Юлька разлила щи по тарелкам, порезала хлеб, достала майонез и стала намазывать его хлеб.
Светка ела молча, то и дело поглядывая на куму. Хотя большей частью она смотрела на ее сущность, которая была в два раза толще Юльки и делала непонятные жесты. Светка замерла с ложкой у рта, Юлька стала повторять все движения, проделанные сущностью. Намазав майонез толстым слоем, она поднесла кусок хлеба ко рту и с большим наслаждением откусила.
– Ты майонеза поменьше бы ела, а то скоро в дверь не пройдешь, смотри, как себя раскормила, – не вытерпев, вымолвила Светка.
– А мне пофиг, хорошего человека должно быть много, – с набитым ртом ответила Юлька.
«Вот если бы ты видела, кого откармливаешь, тогда бы по-другому заговорила, а может, в обморок грохнулась».
Светка потихоньку стала привыкать к тому, что видит. Иногда, когда было страшно смотреть, просто отводила взгляд.
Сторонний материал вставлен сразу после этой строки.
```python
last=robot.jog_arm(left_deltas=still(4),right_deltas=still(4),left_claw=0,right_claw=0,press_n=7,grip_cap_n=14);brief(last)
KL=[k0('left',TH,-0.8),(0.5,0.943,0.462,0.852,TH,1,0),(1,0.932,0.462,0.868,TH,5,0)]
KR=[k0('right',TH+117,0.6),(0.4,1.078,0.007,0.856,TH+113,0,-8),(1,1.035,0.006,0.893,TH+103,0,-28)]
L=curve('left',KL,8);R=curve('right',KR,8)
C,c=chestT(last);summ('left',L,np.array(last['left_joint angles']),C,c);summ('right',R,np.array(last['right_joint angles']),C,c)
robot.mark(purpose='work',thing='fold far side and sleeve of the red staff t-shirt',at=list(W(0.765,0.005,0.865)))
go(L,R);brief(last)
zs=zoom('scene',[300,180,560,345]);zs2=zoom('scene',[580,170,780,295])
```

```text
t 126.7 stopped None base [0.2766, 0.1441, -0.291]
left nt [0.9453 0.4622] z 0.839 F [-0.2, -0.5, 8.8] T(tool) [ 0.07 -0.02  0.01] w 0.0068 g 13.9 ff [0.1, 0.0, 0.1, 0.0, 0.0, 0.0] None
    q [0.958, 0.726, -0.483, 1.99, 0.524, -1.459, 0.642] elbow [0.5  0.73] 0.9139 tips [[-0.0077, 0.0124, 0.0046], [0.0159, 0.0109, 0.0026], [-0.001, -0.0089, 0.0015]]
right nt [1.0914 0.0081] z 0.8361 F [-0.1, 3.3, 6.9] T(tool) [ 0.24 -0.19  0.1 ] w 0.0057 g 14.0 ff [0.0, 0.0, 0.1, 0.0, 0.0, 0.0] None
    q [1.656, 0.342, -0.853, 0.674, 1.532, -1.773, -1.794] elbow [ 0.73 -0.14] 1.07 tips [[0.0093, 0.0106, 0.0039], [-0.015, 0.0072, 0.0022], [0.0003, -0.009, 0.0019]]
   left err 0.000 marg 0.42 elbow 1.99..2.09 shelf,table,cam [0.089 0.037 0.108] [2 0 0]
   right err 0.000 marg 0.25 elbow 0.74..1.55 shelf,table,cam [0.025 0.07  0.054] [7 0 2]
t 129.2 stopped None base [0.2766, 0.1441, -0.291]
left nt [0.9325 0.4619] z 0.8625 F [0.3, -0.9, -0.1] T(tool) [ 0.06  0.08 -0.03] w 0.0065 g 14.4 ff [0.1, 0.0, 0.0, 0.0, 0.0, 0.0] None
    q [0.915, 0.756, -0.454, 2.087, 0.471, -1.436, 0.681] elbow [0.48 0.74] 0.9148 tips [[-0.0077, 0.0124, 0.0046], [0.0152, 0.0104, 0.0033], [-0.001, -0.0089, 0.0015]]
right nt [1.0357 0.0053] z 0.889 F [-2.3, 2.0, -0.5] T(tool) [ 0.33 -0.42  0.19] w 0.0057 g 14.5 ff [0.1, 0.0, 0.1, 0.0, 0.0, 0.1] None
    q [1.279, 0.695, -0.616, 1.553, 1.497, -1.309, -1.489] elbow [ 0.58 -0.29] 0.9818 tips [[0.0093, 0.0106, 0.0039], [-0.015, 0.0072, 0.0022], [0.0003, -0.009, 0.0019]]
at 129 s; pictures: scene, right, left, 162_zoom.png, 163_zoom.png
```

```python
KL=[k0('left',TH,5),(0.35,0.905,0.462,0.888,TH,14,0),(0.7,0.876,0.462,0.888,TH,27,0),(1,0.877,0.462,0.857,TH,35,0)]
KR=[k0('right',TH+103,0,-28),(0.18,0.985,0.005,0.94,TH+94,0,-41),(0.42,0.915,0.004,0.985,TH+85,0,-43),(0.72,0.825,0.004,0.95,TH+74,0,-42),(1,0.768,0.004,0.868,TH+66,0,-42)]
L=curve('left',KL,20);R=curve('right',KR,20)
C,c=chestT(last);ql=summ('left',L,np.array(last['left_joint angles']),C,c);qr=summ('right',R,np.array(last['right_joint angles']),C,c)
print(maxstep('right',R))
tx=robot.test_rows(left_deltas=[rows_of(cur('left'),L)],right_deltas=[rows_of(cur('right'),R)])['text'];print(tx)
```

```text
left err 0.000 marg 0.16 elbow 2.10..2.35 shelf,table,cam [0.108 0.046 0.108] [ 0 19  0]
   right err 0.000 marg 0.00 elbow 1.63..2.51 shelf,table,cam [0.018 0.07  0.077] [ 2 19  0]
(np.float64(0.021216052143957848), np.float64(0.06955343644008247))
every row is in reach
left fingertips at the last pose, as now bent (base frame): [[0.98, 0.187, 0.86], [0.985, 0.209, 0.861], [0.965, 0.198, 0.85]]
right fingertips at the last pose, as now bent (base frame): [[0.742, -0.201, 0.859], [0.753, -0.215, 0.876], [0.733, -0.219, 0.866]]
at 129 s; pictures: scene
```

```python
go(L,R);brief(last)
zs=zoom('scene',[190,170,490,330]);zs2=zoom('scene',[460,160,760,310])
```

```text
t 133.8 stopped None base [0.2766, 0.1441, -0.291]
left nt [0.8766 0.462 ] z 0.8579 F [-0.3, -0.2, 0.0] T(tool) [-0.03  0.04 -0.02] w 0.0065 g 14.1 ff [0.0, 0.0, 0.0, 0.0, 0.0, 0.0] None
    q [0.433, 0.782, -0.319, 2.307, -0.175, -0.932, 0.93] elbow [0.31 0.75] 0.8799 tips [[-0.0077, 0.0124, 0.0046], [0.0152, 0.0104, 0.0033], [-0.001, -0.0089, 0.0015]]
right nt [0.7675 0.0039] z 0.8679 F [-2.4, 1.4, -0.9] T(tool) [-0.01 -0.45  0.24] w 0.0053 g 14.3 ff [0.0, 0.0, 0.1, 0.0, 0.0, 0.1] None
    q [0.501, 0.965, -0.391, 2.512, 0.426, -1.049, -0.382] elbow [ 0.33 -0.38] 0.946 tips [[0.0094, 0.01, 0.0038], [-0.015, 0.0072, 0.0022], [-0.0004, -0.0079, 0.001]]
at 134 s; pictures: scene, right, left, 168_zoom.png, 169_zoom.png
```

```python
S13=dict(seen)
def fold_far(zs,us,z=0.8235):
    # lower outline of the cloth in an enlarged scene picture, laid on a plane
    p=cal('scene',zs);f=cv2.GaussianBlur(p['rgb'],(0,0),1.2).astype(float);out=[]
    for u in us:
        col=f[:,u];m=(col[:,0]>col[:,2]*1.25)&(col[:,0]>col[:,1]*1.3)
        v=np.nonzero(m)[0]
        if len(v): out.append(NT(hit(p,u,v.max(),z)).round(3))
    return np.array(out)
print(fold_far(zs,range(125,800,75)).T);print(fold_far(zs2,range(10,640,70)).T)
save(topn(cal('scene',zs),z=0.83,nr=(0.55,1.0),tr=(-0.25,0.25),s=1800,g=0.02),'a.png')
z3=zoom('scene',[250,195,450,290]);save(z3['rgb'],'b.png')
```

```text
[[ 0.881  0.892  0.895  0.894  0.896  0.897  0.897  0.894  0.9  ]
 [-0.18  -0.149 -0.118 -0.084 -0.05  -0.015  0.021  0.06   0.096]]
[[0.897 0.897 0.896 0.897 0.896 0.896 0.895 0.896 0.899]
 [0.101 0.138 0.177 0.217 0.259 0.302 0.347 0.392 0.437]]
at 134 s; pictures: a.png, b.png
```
Постепенно стало приходить понимание о сущностях и их пристрастиях. Серого вида паразиты питаются человеческими грехами. Прицепившись к человеку, дергают его за нити эмоций и желаний. Только нити бывают разные: боли, ревности, обжорства, печали, пьянства. Сколько их, этих нитей – не пересчитать. Выделялись из этой серой массы лишь желто-зеленые и черные сущности. Людей, носивших их, хотелось обойти за километр, а если свернуть было некуда, Светлана отводила взгляд. От вида бордовых глазниц черных сущностей спина покрывалась липким потом, а тело – колкими мурашками страха. Почему они разного цвета, женщина пока не разобралась, да особо и не тянуло найти ответ на свой вопрос.
– Спасибо, накормила, обалденно вкусно.
– Да чего там вкусного, три ложки съела. Все равно не могу поверить, столько лет вместе. Где он ее хоть нашел? – не унималась Юлька.
– На работе новой. Все, оставим эту тему, давай показывай, куда я могу сумки свои ставить.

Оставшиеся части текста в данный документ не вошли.